So they took undeveloped land, and developed it. In the New London case, the land was already developed, and was a residential neighborhood.
The mill acts said that a farmer who damaged (in essence, "took") another's land to build a mill on his own land was not liable.
If he took the rocks and such from the ground sure...but if he took it from the walls of his neighbors house, I don't think it's applicable. Developed vs. undeveloped.
As an aside, "Squatter's rights," like much of longstanding bankruptcy law have a common-law link to the 7 years limit on debts in the OT. The assumption is if the owner couldn't have been bothered with the properties for so many years, that they really didn't have an interest in it anyways. In the New London case, in most of the properties, people were actively living on the direct portion of the small properties. While your argument has some merit for the "investment properties", I think it quite a leap to include actual homes that the owners live in as falling into the category of "undeveloped".
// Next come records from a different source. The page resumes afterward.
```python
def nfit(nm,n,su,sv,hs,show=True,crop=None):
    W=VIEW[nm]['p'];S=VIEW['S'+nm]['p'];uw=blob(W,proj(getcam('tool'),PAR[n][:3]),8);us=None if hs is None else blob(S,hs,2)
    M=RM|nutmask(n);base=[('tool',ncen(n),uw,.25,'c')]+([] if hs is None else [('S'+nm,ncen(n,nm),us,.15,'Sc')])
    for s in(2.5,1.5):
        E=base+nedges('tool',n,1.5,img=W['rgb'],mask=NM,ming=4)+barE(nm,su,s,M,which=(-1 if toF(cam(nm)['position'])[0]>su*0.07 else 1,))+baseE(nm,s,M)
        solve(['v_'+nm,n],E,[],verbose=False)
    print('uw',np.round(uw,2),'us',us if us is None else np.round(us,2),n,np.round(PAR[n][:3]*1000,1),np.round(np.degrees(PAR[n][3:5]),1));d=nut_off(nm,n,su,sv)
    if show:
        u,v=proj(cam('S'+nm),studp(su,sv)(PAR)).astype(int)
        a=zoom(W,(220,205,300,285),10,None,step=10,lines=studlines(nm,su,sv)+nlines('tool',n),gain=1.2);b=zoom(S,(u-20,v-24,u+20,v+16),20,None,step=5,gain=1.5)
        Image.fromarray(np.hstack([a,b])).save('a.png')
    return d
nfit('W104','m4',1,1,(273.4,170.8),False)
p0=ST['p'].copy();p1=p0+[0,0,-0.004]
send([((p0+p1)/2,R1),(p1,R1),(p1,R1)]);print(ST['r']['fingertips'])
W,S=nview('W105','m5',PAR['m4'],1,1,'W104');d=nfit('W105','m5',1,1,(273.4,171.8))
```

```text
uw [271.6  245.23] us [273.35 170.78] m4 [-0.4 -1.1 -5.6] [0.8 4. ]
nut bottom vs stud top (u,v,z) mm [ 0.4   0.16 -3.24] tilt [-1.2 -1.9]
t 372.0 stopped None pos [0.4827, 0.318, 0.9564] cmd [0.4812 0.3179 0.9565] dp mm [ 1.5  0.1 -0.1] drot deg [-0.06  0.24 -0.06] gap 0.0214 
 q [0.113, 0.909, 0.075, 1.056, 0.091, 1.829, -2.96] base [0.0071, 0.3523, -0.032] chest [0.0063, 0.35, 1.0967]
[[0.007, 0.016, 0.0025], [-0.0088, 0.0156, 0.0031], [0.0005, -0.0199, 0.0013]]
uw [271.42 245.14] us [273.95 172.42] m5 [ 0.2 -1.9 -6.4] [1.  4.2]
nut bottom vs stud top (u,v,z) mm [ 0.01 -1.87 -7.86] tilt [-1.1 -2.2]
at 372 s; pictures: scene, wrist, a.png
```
And regardless of whether one walks his fenceline or not, one could argue that private property should be protected whether you EVER use it or not.
I'm not agreeing with the 200 years of American legal tradition---I probably fall more with the "pristine" libertarians who say that your property is your property, no matter what, and it shouldn't matter if your property development benefits ANYONE else.
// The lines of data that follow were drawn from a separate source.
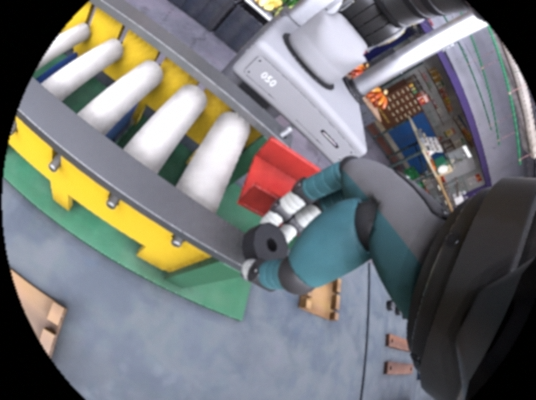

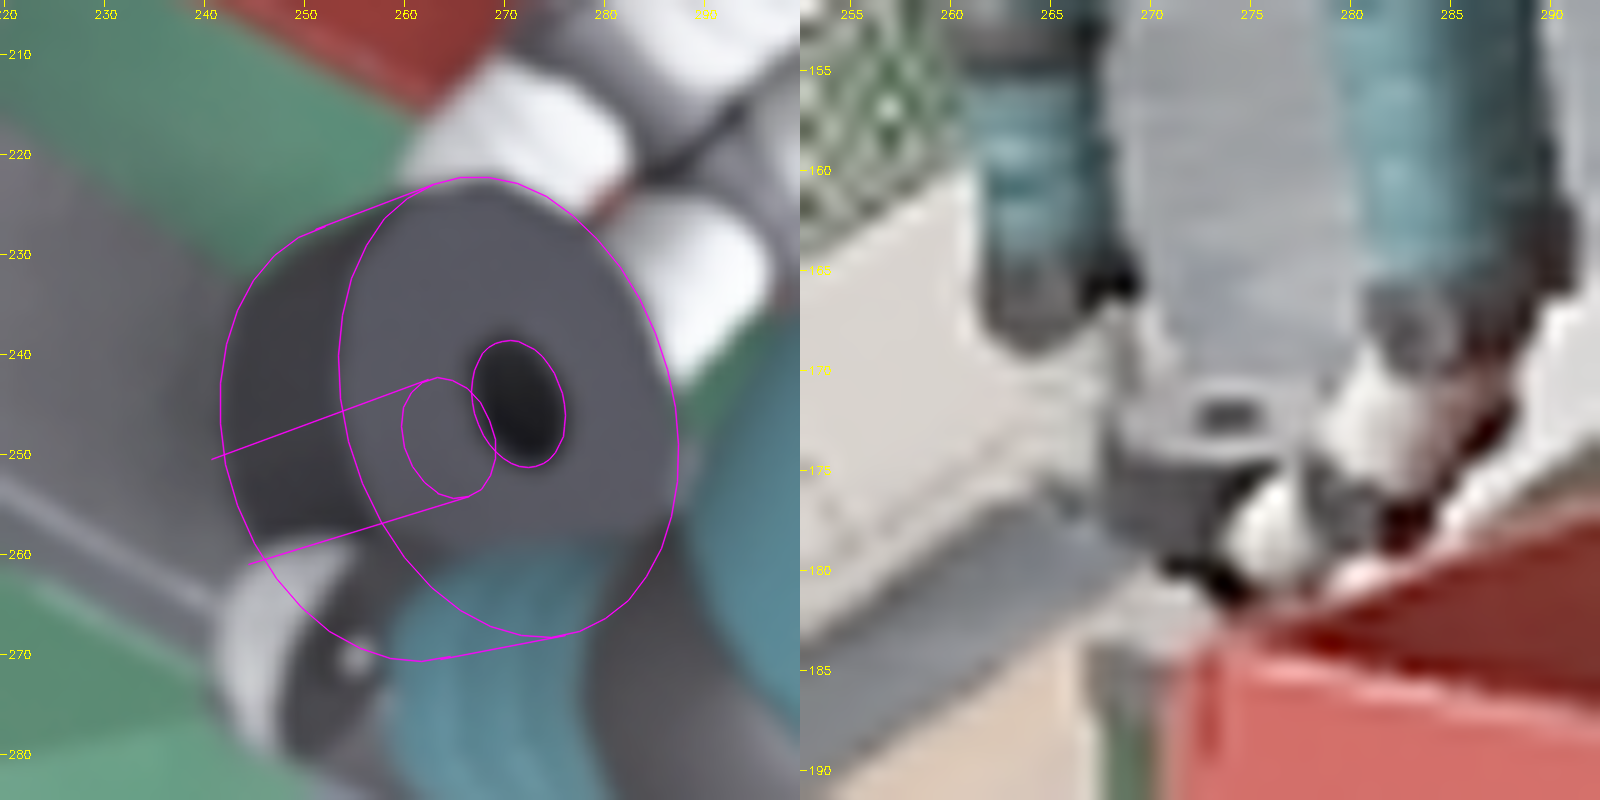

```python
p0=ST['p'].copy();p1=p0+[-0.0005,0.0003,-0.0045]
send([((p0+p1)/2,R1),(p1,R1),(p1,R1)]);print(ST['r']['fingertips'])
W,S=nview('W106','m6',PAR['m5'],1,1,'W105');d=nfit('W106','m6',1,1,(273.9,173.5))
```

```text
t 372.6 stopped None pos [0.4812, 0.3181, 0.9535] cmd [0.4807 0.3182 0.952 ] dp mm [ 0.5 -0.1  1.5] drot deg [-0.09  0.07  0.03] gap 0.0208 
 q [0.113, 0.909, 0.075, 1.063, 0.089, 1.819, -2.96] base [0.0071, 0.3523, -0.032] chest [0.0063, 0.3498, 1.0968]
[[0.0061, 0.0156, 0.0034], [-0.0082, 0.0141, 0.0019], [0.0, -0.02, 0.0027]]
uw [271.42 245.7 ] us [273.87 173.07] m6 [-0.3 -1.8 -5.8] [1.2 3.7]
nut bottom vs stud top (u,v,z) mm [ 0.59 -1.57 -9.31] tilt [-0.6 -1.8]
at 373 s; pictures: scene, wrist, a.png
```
My point here---and the one people are trying to dodge---is that this, after all, IS the understanding and framework that we have had for almost 200 years, and to ditch that would seem to me to be, well, "Judicial activism."
I think the argument ought to be framed differently: it seems that whether courts uphold existing law or "write" new law, they are always ruling in favor of government over individuals---except when it comes to national security, when they almost always rule in favor of individuals over the rest of us.